蕎麦の話⑦ 「玄蕎麦」・「丸抜き」・「生蕎麦」・「二八蕎麦」

 稲の果実である籾(もみ)から籾殻(もみがら)を除去し、精白していない状態の米を「玄米」(「玄」=赤または黄を含む黒色)と言うが、蕎麦の実の場合は殻のついたままの実を「玄蕎麦」(「殻蕎麦」)と呼ぶ。この玄蕎麦からそば殻(外皮)だけを取り除いて、そのままの形をとどめている状態のそばの実が「抜き実(丸抜き)」。玄蕎麦の黒い殻はかなり固いので1時間ほど給水させてから茹でるなどといった少々の加熱では殻自体は固いまま。徳島の郷土料理に「蕎麦米汁」があるが、「蕎麦米」とは玄蕎麦をゆでてそば殻を取り除き、乾燥したもので、やはり固いそば殻は食べない。除去されたそば殻は、枕の詰め物として昔から使われてきた。「蕎麦殻枕」は通気性・放湿性に優れているため、蒸し暑い日本の夜でもサラッと涼しく快適に眠れるすぐれもの。ただし、近年は蕎麦アレルギー等の理由で、蕎麦殻枕の需要は伸びていないため、家畜飼料や蕎麦殻燻炭として土壌改良材に利用されたりしている。ところで、そば殻(外皮)を取り除くときに粉が出るが、それが花粉=「打ち粉」。そばを打つときに道具にくっつかないようにする目的で使用されるが、原料が同じそばなので風味を害することはない。

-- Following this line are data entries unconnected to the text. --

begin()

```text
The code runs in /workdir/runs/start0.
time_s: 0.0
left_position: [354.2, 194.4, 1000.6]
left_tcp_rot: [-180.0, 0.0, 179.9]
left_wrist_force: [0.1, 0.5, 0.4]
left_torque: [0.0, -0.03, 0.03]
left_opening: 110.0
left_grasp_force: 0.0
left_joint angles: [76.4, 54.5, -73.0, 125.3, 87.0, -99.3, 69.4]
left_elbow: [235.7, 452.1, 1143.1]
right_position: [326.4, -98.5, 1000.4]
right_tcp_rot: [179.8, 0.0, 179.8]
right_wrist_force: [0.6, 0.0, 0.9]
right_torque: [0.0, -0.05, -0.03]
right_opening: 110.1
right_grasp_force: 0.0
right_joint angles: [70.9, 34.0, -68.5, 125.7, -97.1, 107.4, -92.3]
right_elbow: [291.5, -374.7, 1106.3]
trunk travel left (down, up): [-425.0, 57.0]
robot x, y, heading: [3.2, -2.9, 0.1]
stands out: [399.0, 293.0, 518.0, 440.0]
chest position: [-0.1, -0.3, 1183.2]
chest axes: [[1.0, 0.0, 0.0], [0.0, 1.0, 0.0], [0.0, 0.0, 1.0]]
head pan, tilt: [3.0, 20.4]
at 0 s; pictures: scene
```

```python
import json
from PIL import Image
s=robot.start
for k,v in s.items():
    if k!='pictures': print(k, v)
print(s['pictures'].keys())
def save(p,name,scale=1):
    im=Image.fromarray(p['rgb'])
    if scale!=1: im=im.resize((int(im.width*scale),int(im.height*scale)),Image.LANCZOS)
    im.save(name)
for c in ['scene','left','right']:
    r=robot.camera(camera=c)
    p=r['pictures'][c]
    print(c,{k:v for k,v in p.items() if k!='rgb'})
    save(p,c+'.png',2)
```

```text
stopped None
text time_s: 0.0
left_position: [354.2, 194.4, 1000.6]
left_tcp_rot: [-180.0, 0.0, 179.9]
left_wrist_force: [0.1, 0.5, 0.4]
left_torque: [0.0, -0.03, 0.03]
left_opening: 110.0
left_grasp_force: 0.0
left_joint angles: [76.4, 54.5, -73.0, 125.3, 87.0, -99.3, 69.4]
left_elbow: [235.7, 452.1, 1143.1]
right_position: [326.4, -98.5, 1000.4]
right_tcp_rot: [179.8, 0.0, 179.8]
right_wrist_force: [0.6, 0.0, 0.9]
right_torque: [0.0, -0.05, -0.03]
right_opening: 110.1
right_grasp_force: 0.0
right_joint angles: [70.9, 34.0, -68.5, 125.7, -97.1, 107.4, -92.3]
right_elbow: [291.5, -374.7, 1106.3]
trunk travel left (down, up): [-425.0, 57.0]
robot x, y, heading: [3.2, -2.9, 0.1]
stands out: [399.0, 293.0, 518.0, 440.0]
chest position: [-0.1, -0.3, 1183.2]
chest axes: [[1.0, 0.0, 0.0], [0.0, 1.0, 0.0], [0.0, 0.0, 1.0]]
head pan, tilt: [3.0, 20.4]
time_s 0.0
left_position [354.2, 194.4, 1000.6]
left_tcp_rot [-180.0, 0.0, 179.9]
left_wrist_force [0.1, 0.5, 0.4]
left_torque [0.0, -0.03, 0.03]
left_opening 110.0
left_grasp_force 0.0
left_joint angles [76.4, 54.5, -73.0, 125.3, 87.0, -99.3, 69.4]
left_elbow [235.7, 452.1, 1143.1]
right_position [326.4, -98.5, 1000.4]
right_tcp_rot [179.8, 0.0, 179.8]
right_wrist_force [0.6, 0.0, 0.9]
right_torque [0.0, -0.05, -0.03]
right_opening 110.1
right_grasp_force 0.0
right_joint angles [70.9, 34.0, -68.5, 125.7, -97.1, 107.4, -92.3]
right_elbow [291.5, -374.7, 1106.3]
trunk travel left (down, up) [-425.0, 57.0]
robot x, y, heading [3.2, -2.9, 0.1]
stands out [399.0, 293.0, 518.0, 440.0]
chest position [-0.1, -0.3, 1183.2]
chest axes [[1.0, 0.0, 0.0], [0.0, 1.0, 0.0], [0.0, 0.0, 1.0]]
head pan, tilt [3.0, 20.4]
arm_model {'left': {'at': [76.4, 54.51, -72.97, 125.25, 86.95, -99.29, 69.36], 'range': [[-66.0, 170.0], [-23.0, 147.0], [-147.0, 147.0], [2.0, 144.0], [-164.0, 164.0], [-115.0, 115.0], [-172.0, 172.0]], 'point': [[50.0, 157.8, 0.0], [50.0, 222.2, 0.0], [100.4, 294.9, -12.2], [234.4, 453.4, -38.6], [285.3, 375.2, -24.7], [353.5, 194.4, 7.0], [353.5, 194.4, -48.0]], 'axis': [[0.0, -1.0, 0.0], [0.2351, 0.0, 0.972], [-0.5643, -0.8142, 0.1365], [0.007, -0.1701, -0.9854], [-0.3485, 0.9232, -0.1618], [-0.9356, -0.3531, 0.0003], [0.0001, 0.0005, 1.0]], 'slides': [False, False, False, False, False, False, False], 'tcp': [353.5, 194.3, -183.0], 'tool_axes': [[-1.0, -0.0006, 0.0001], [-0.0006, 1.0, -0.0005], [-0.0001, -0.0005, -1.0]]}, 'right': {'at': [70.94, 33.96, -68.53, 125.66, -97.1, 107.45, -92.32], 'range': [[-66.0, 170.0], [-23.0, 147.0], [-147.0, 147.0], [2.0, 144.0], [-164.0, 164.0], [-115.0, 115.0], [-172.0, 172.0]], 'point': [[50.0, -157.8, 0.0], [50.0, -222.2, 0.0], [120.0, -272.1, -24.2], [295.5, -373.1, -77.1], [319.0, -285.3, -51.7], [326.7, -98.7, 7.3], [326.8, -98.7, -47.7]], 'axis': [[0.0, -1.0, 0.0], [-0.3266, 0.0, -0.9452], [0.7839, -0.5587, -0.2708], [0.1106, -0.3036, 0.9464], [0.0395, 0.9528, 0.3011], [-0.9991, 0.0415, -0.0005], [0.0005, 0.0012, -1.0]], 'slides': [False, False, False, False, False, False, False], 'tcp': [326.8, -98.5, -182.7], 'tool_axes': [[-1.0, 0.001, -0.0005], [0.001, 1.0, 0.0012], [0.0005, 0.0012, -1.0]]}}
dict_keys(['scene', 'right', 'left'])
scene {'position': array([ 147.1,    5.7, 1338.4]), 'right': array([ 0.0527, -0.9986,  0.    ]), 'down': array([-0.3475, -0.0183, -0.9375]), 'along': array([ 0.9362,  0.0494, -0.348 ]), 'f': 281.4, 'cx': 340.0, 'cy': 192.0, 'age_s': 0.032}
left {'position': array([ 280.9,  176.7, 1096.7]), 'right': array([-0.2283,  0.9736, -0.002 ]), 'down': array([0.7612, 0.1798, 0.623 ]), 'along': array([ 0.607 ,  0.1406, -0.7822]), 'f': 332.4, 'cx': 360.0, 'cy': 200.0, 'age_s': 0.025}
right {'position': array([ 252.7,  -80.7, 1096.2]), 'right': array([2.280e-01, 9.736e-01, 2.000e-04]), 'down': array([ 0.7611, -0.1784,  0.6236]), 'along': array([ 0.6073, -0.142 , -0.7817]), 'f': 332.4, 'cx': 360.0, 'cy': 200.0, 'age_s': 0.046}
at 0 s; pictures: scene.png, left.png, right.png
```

 「丸抜き」は、外側から中心部に向かって、種皮(甘皮)→胚乳→胚芽という構造になっているが、石臼で挽かれると中の柔らかいところ(胚乳)から粉になって出てくるので、製粉の最初のほうはでは中心部が取り出され、後になるほど外側の硬い部分が粉になって出てくる。最初が、「一番粉」=「更科粉」(胚乳の純度の高い真っ白な粉)で「更科蕎麦」という白い蕎麦の原料となる。胚乳の部分は色が白くほとんどがデンプン質で、タンパク質を含んでいない。そのためくっつきが悪く、それだけで麺にするのは非常に難しい。つるっとした食感を生み出すが、香りはあまりない。続いて「二番粉」。胚芽や甘皮部のところも含まれる。ここにはタンパク質が含まれており、また香りも強くなってくる。さらに「三番粉」。より硬い部分が製粉され、甘皮の部分も粉となり、二番粉より香りが強くなり栄養価も高くなる。ただ、繊維質が多くなってくるため、食感は悪くなってくる。 

 精製は、以上の粉をいろいろな割合でミックスして、仕上げる。そば粉は、胚乳部・胚芽部・甘皮部のバランスによって色、香り、食感が変わるため、つなぎを全く使わない「生蕎麦(きそば)」「十割蕎麦」でも違いが出てくる。

 ところで、江戸の蕎麦屋の多くが「二八そば」の看板を店の前に建てて営業するようになったが、この「二八」の由来については、二八で十六文の代価説とつなぎ配合率説(そば粉八割、小麦粉二割)がある。そばの値段が十六文の頃こういう呼び方をされ、慶応年間(1865~68)以降そばの値段が二十文を超えてからは、そば粉八割、小麦粉二割のそばを指したというのが有力な説。しかし、「二八うどん」、「二六にゅうめん」や「一八そば」、「三四そば」もあったというから、代価説の方が優勢のように思うが、いまだに決着はついていない。 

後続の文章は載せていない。